David Chinner wrote:
>> you are understanding barriers to be the same as syncronous writes. (and
>> therefor the data is on persistant media before the call returns)
>
> No, I'm describing the high level behaviour that is expected by
> a filesystem. The reasons for this are below....
You say no, but then you go on to contradict yourself below.
> Ok, that's my understanding of how *device based barriers* can work,
> but there's more to it than that. As far as the filesystem is
> concerned the barrier write needs to *behave* exactly like a sync
> write because of the guarantees the filesystem has to provide
> userspace. Specifically - sync, sync writes and fsync.

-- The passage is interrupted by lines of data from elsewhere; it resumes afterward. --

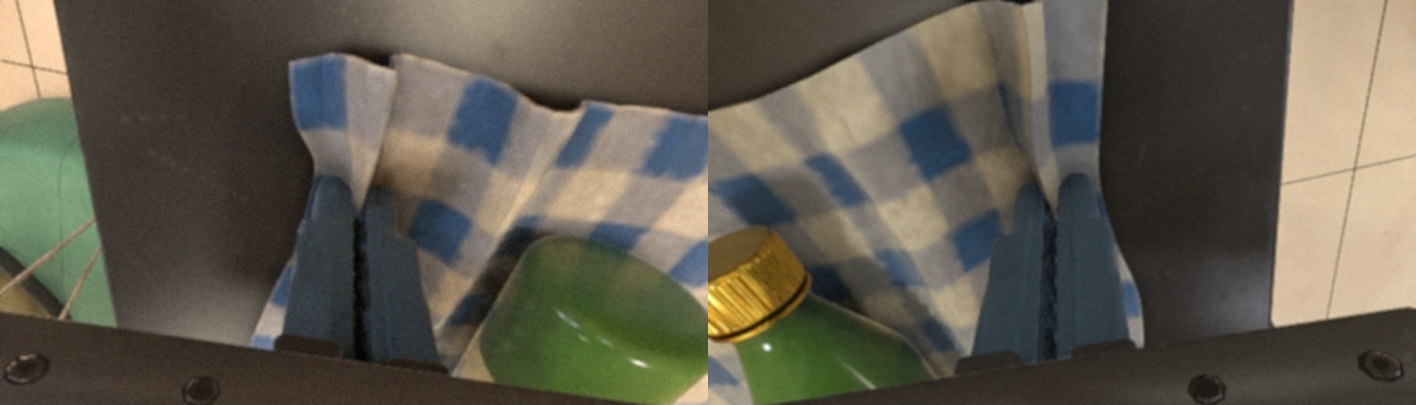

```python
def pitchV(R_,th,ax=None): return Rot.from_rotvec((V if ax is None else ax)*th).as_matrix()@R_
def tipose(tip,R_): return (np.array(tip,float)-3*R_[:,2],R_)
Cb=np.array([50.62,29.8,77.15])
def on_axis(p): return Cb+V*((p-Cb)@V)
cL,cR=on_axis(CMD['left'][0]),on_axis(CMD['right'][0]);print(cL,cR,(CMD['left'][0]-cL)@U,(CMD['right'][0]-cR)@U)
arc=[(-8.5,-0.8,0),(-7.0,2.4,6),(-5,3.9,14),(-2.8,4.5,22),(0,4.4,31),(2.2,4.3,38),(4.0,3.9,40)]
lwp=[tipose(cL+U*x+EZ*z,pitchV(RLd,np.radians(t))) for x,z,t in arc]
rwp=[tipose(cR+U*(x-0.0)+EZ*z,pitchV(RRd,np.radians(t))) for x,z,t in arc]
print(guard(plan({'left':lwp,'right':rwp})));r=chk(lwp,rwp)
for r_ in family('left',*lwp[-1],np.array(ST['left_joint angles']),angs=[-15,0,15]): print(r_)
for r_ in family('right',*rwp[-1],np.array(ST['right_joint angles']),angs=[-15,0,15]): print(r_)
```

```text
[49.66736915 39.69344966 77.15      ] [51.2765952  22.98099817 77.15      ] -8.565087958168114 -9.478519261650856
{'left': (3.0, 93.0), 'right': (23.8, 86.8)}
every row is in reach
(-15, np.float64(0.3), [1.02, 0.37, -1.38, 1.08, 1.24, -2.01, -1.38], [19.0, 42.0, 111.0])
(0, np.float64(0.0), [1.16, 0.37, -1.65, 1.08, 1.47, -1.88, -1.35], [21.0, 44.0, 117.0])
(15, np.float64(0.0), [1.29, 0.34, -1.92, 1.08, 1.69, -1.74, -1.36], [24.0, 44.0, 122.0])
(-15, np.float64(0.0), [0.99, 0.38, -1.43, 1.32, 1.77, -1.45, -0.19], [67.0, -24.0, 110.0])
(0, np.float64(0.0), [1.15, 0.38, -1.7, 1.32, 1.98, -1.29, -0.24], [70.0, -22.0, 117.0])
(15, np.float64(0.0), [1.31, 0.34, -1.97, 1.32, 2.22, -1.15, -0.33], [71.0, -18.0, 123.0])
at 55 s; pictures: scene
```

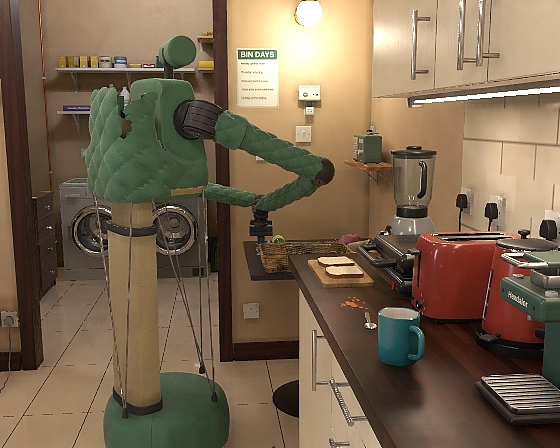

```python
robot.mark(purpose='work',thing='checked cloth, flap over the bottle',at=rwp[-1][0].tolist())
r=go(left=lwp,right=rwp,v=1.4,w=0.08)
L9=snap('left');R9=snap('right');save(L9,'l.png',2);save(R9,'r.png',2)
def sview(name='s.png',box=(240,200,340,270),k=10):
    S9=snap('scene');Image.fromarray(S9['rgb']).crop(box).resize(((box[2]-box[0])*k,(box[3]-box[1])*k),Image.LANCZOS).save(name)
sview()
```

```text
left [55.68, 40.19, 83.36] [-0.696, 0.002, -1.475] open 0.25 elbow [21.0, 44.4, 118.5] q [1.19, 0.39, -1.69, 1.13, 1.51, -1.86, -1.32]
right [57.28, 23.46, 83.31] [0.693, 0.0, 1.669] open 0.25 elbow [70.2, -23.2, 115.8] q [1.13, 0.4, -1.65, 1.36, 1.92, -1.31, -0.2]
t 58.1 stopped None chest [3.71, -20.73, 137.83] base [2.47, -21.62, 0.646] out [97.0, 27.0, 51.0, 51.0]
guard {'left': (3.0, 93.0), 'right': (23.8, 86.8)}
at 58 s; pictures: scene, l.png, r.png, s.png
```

There, you just ascribed the synchronous property to barrier requests.
This is false. Barriers are about ordering, synchronous writes are
another thing entirely. The filesystem is supposed to use barriers to
maintain ordering for journal data. If you are trying to handle a
synchronous write request, that's another flag.

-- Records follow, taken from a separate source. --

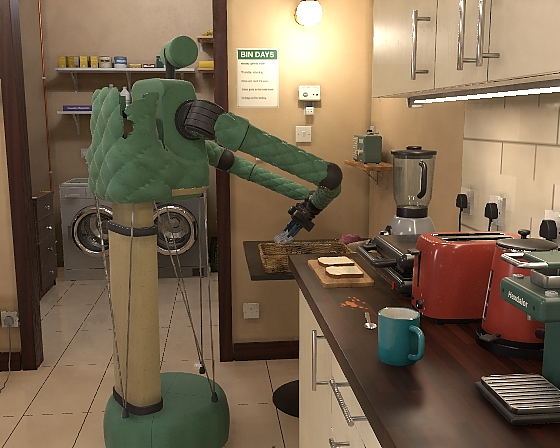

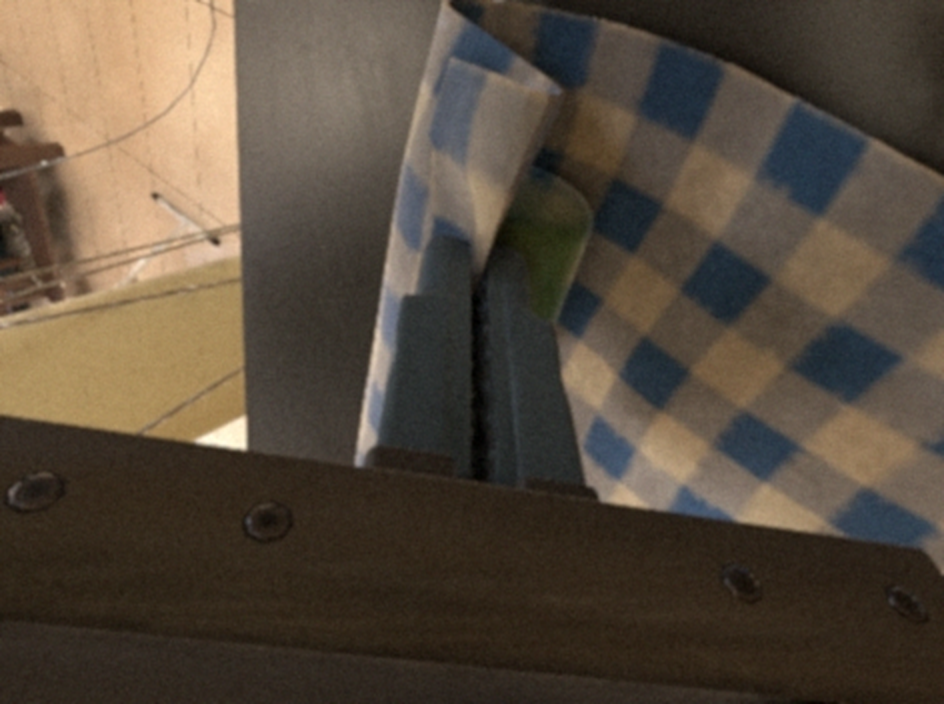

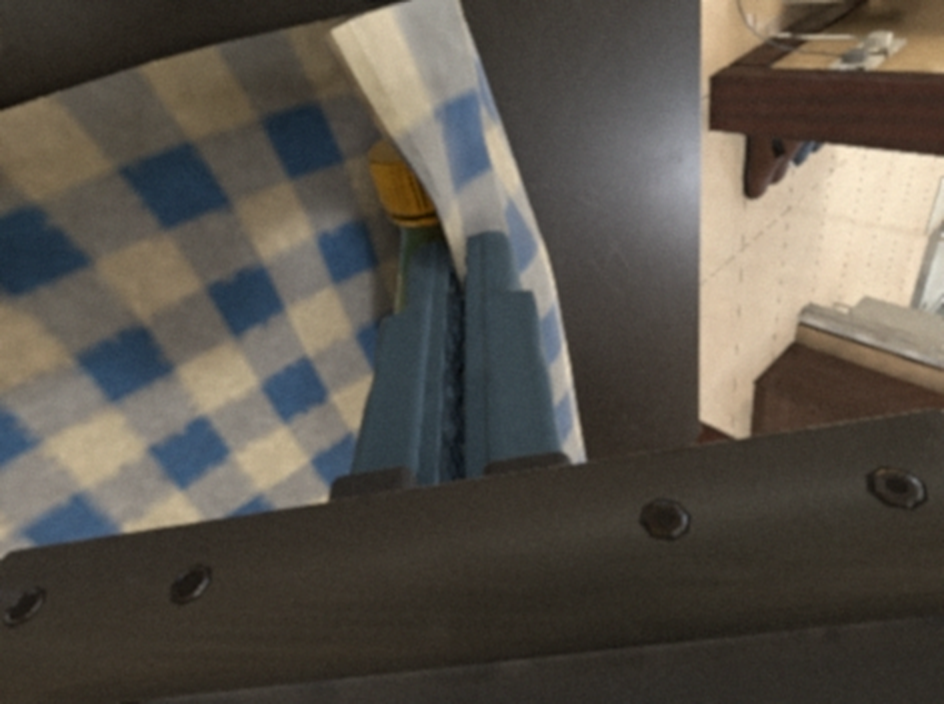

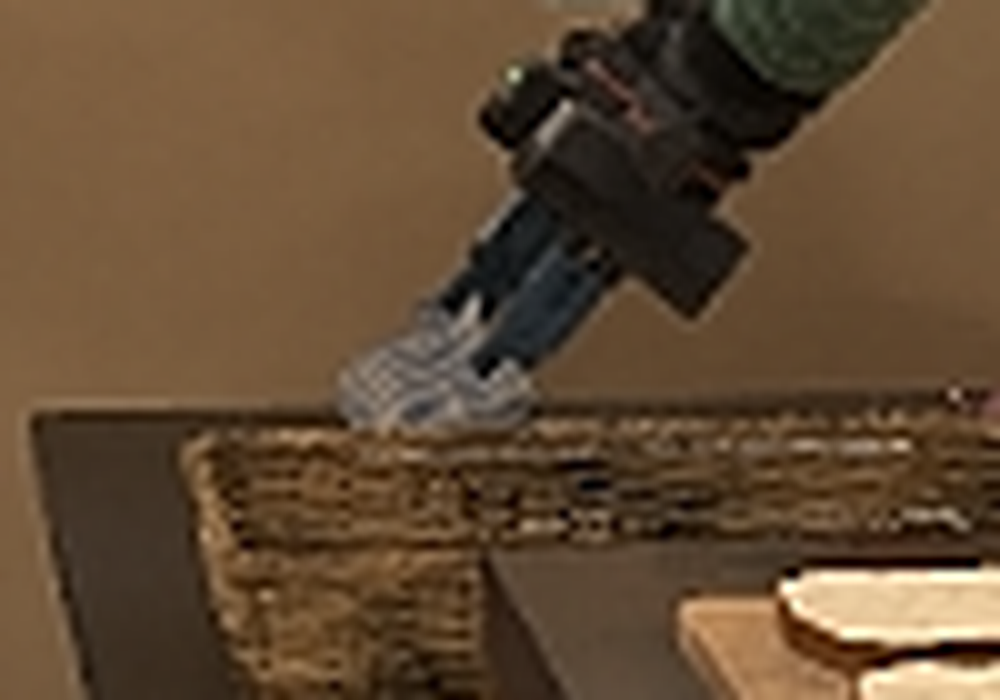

> This is the big problem, right? If we use barriers for commit
> writes, the filesystem can return to userspace after a sync write or
> fsync() and an *ordered barrier device implementation* may not have
> written the blocks to persistent media. If we then pull the plug on
> the box, we've just lost data that sync or fsync said was
> successfully on disk. That's BAD.
That's why for synchronous writes, you set the flag to mark the request
as synchronous, which has nothing at all to do with barriers. You are
trying to use barriers to solve two different problems. Use one flag to
indicate ordering, and another to indicate synchronisity.

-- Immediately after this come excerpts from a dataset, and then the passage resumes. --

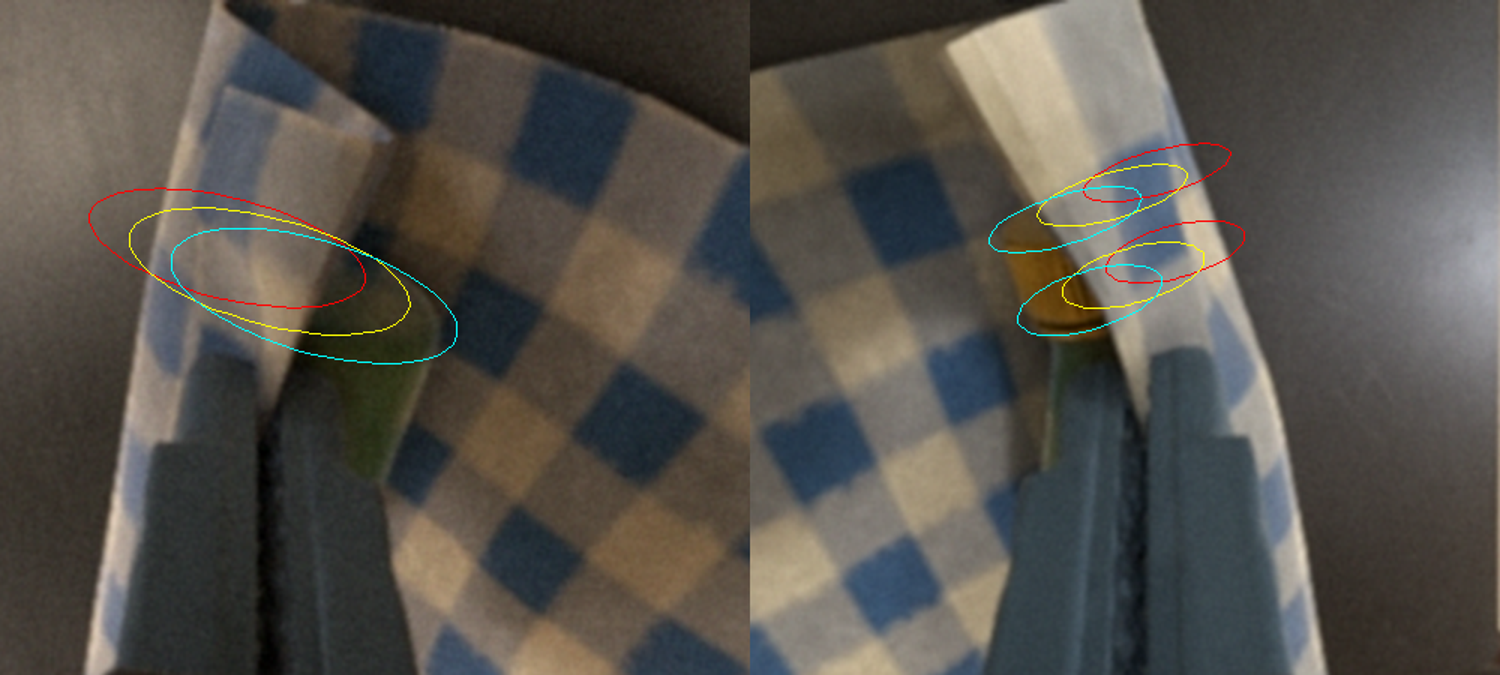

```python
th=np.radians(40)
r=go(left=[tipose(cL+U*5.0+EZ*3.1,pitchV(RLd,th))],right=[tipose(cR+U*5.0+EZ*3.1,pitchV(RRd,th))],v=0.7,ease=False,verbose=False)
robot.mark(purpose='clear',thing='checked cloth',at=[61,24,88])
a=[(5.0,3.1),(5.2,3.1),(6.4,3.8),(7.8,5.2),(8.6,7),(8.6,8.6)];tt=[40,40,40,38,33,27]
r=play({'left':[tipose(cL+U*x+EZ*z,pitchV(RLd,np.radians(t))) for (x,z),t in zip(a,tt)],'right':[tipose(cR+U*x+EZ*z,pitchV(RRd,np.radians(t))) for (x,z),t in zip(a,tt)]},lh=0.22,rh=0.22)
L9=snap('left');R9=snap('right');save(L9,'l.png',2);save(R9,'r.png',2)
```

> Right now a barrier write on the last block of the fsync/sync write
> is sufficient to prevent that because of the FUA on the barrier
> block write. A purely ordered barrier implementation does not
> provide this guarantee.
This is a side effect of the implementation of the barrier, not part of
the semantics of barriers, so you shouldn't rely on this behavior. You
don't have to use FUA to handle the barrier request, and if you don't,
then the request can be completed while the data is still in the write
cache. You just have to make sure to flush it before any subsequent
requests.
> IOWs, there are two parts to the problem:
>
> 1 - guaranteeing I/O ordering
> 2 - guaranteeing blocks are on persistent storage.
>
> Right now, a single barrier I/O is used to provide both of these
> guarantees. In most cases, all we really need to provide is 1); the
> need for 2) is a much rarer condition but still needs to be
> provided.
Yep... two problems... two flags.
> Yes, if we define a barrier to only guarantee 1), then yes this
> would be a big win (esp. for XFS). But that requires all filesystems
> to handle sync writes differently, and sync_blockdev() needs to
> call blkdev_issue_flush() as well....
>
> So, what do we do here? Do we define a barrier I/O to only provide
> ordering, or do we define it to also provide persistent storage
> writeback? Whatever we decide, it needs to be documented....
We do the former or we end up in the same boat as O_DIRECT; where you
have one flag that means several things, and no way to specify you only
need some of those and not the others.